Cinderella Inspired Paranormal Short Story
by Dorlana Vann
“All black doesn’t suit you,” Dominick said. “I think you should choose softer more delicate colors.”
“Delicate?” I said. “Seriously, do I look delicate?”
He grinned like he had me all figured out.
“Tuh … You are such an idiot.” When I spun to leave his presence, he grabbed hold of my arm. I didn’t turn around, but I didn’t pull away either.
“I want you to come to my Halloween party.” He placed a piece of paper in my hand. Finally, after I didn’t answer, he let me go.
I walked down the hall, not looking back until I was about to turn the corner. The bastard was still there, stationary, as the student body seemed to move around him at an accelerated speed. Our eyes remained locked, until a wall replaced my view.
“You should stay away from him,” Amanda, my stepsister/cousin/shadow from hell said. My mom died a year ago, and my aunt— her only sister— moved right in. Two months later, she became my stepmom. My dad died three months after the wedding. I guess he realized that just because Aunt Molly looked exactly like my mom, she couldn’t replace her. I still hate him for it.
“Who?” I asked after I realized I hadn’t out-walked her yet.

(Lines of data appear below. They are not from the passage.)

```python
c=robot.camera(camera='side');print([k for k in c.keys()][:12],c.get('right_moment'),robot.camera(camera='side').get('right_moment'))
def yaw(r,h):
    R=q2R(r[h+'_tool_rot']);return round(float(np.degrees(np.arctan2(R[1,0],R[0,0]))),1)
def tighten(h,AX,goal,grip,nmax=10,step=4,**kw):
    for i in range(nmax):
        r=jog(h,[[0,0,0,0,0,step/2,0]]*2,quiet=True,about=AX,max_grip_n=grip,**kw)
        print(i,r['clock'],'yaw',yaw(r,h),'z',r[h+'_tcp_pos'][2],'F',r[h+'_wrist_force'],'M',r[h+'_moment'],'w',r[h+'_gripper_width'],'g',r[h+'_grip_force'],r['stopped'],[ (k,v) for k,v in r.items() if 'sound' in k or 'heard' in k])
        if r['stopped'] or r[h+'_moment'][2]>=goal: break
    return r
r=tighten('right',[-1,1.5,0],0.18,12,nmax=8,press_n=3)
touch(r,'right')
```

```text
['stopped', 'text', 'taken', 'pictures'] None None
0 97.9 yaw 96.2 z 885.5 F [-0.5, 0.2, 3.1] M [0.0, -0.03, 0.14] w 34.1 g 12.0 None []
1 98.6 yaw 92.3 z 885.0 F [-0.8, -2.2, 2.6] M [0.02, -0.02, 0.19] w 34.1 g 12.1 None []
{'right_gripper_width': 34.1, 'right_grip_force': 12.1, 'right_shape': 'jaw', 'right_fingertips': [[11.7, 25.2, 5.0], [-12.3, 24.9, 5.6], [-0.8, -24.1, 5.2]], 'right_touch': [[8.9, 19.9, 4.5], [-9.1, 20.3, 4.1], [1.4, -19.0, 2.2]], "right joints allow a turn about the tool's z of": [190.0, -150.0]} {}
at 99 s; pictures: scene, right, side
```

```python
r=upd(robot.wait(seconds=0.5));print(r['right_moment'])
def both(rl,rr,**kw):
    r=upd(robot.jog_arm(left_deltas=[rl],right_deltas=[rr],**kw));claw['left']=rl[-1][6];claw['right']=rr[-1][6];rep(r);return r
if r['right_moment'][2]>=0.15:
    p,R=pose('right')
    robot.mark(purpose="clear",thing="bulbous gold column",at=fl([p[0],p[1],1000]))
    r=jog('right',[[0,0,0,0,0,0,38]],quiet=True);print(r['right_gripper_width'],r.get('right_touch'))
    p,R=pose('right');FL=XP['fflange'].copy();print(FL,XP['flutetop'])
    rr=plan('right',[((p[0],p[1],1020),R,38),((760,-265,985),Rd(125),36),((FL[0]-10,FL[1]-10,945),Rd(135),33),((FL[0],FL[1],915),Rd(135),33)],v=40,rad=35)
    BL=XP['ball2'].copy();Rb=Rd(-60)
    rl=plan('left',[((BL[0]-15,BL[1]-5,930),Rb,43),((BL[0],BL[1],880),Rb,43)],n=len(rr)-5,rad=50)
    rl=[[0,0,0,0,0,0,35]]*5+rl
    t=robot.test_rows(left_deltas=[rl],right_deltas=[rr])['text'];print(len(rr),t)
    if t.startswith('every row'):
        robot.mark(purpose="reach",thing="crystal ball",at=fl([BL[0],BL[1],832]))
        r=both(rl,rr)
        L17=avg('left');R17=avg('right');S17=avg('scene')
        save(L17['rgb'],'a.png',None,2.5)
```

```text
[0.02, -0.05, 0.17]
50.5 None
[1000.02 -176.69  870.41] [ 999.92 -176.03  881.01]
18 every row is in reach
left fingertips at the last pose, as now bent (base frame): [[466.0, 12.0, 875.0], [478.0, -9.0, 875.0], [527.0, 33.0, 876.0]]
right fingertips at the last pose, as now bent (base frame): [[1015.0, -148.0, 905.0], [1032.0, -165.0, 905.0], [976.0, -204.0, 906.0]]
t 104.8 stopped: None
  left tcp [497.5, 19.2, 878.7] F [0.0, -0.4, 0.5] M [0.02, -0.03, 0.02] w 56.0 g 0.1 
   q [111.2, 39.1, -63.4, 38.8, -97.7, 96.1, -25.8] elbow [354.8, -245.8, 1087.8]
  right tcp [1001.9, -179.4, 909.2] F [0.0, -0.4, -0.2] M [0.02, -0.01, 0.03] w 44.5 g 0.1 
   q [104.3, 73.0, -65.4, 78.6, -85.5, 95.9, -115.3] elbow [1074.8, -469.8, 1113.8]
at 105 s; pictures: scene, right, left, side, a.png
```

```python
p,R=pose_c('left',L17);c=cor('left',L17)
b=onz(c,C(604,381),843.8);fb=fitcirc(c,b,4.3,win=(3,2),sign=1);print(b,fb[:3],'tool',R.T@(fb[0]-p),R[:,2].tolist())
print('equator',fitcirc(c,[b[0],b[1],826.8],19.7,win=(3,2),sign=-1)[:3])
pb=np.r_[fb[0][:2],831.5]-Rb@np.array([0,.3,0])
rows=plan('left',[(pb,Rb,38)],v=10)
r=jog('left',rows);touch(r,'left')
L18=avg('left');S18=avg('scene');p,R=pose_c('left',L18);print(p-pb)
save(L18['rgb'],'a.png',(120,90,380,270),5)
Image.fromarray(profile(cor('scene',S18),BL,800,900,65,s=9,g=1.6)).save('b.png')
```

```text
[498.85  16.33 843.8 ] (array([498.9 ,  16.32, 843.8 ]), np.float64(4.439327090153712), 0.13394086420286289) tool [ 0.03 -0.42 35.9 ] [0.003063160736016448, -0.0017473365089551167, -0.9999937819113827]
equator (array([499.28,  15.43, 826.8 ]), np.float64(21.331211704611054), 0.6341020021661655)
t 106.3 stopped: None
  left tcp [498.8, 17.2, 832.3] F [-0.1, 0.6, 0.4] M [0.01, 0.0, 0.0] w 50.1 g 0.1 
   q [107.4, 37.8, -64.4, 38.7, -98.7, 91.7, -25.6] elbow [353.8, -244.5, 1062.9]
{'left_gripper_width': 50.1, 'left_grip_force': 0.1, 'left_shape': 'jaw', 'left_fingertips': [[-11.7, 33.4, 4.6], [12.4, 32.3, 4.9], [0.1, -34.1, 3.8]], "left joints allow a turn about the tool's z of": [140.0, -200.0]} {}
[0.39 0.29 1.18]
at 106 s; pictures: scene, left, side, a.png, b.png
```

“You know who. I saw you talking to him, again.” She cleared her throat and lowered her voice. “I’ve been hearing a lot of stuff about him. Mom would freak.”
“Everything from he’s creepy to he’s fresh out of juvie for murder.”
“Oh, please, this school is so stupid. It’s like no one has ever seen an emo kid before. Besides, he just invited me to some lame Halloween party tonight. He’s not that bad.”
“Mom will never let you go.”
“Grow up,” I said as I turned and went inside my classroom. But at that moment I knew I had no choice but to go, or more like, it gave me an excuse to. I didn’t want to socialize with anyone, but Dominick made it difficult for me to stay mad at the world.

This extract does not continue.